In time, she came out of her shell, out of the fog she was in, and engaged. She was clearly a lovely mummy to her children. By the time they all started school, this mum was confident, smiling, and properly enjoying her kids. She and I hung out a little. There’s no other place I imagine our paths would have crossed like that and where we would have found enough common ground to become friends.

There was a Somalian mum who couldn’t speak English and was alone all day with her baby. Through nods and smiles and helping set up the snack table, she became one of our gang. Nothing improves your language faster than making friends with the locals. The Somalian lady turned out to be a world-class natterer.

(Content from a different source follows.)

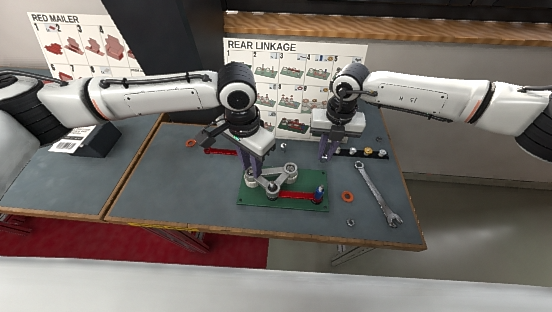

The Sure Start initiative was launched by Tessa Jowell in 1998 precisely to ensure parents who were alone, isolated and who needed parenting help had somewhere to go. Through the community, they could learn parenting skills that sitting endlessly at home alone with the kids and watching TV would never teach you. The young mum had company now that motherhood had separated her from her teenaged friends. I became a single mum when my son was two and found myself catapulted into a painful, unfamiliar place. Although devastated, I had this place to go where I was supported and able to get emotional respite on my doorstep.

Sure Start acknowledged the importance of early years development. What goes on in the first three years of your life is critical and affects the chances you have later in life. Of course a child who is read to, engaged with and parented without harsh punishment is going to get a better start in life than one who is plonked in front of a screen by a depressed, distant, stressed parent who doesn’t know that screaming into a two-year-old’s face isn’t going to make them behave better.

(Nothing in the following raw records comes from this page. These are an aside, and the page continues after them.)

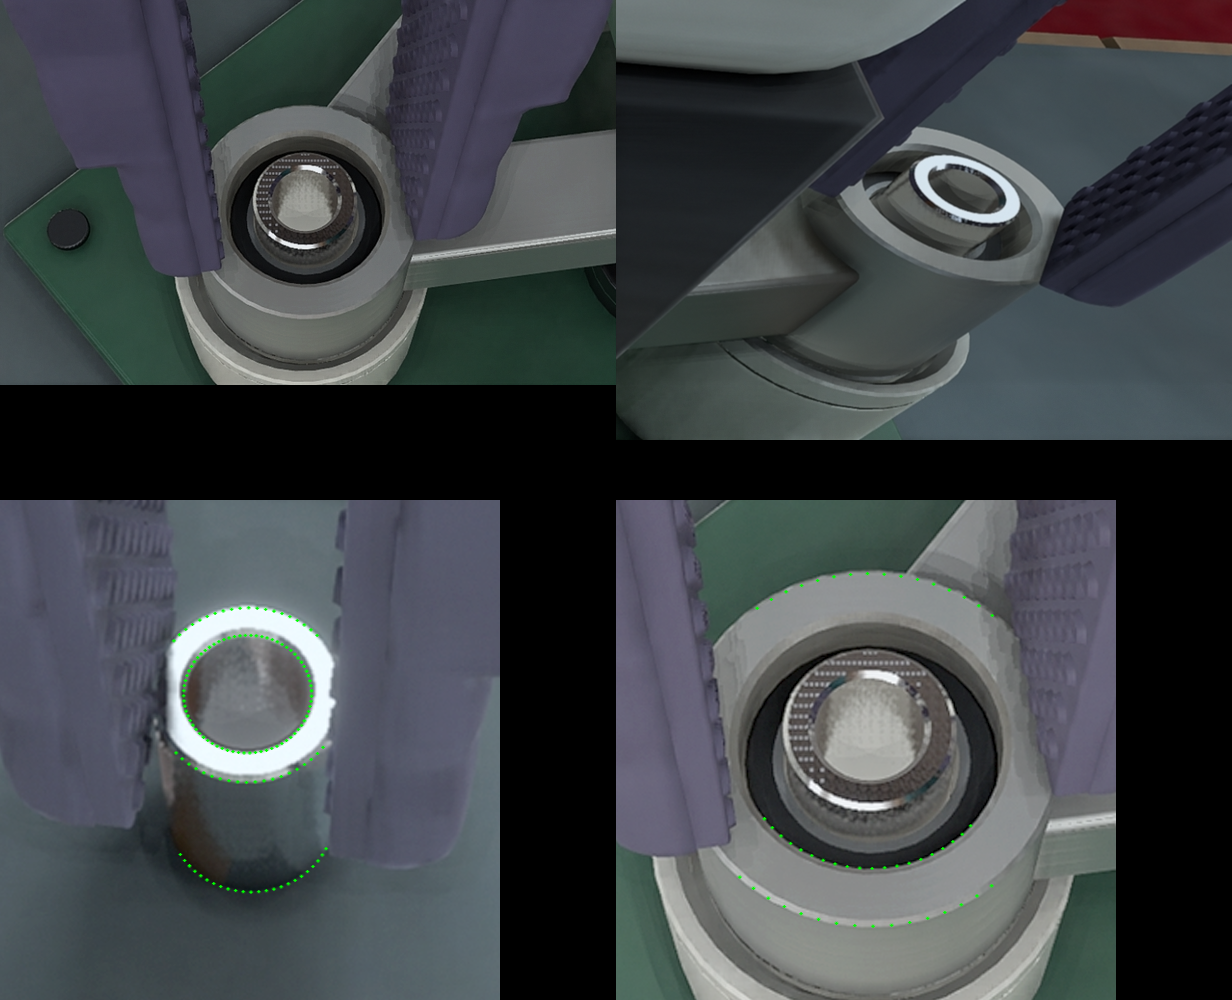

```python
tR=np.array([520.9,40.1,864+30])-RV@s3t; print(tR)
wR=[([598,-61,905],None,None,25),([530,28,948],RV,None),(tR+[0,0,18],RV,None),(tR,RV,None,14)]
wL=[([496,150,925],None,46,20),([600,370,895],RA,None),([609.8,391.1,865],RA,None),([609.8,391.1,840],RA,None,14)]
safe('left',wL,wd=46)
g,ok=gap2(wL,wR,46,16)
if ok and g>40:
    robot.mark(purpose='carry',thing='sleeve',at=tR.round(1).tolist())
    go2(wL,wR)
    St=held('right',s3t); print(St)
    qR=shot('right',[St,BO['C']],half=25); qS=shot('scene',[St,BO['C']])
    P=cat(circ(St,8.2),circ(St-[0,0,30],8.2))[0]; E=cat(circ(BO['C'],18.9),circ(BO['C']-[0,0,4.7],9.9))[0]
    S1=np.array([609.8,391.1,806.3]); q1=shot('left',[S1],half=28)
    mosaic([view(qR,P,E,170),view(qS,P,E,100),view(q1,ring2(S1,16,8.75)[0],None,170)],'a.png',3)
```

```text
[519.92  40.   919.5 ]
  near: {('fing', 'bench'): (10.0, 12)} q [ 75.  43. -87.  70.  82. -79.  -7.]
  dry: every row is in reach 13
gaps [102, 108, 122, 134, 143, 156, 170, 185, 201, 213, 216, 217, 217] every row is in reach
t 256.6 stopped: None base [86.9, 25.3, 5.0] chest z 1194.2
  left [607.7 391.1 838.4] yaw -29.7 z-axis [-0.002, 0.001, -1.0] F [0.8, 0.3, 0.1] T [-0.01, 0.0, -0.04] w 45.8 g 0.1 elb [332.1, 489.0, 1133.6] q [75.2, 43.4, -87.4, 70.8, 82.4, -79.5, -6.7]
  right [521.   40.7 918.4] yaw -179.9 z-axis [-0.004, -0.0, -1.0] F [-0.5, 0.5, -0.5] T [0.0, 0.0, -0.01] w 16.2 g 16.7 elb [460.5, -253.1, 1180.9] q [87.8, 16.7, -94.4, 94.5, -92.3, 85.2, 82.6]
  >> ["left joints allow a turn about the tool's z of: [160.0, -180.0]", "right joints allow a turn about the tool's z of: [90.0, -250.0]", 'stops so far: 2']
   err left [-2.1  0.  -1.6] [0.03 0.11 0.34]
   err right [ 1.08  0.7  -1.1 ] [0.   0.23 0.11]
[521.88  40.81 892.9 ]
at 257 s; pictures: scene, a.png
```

Rather than vilify and judge parents like this, the Sure Start team would steer parents into praising children, giving them incentives, instilling consistency. Unless they are dreadful people who are willfully abusive, parents want the best for their children and some go about that in the absolute wrong way – so the parenting programmes Sure Start led were an enormous help. I saw it work.

In the case of some parents, this support was vital for their mental health – and of course their children benefited. Other parents, like me, came for the free biscuits, but stayed because the environment was enriching for us and our children. I saw social divides being bridged through these centres which were in pram-pushing distance.

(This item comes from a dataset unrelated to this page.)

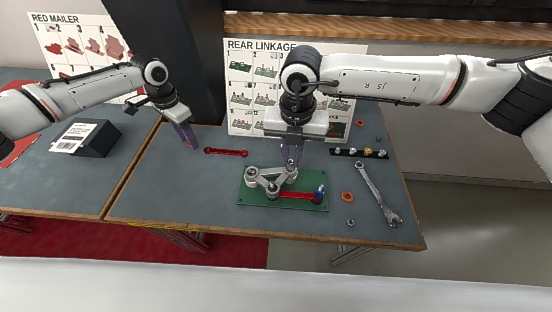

Since 2009, though, cuts to social services means that the government has tiptoed around and quietly closed 1,000 Sure Start centres. They’ve shut down the chance of a free support network which considerably enhances the lives of preschool children. That also means shutting down the chance to spot early signs of neglect and abuse and giving support to struggling parents.

I wasn’t surprised this week when Ofsted head Amanda Spielman warned that the number of four-year-olds starting reception class who are unable to dress themselves, wash or speak properly is rising. It’s unclear whether many of those children who don’t have enough of a vocabulary when starting school lag behind because English is not spoken at home. Those children very soon become bilingual, which is only ever a marvellous thing. (I learned English in about two seconds once I started school. Children are brilliant linguists.) But for others, it seems they simply don’t have words because no one has spoken to them much.

Spielman’s findings are of course worrying, and you don’t have to be a genius to consider that Sure Start closures might have something to do with the fact that some children are not keeping up with their peers. We were not meant to parent in isolation but some do and, quite frankly, don’t do it properly. That’s why they need help.

What Spielman flagged up hasn’t appeared from nowhere. People haven’t suddenly changed and decided they are going to stop teaching their children to say “please” and “thank you” and wiping their own bottoms. There are people in society who need help with all that from the very start, and we are seeing what happens when we take community support away from those who need it the most.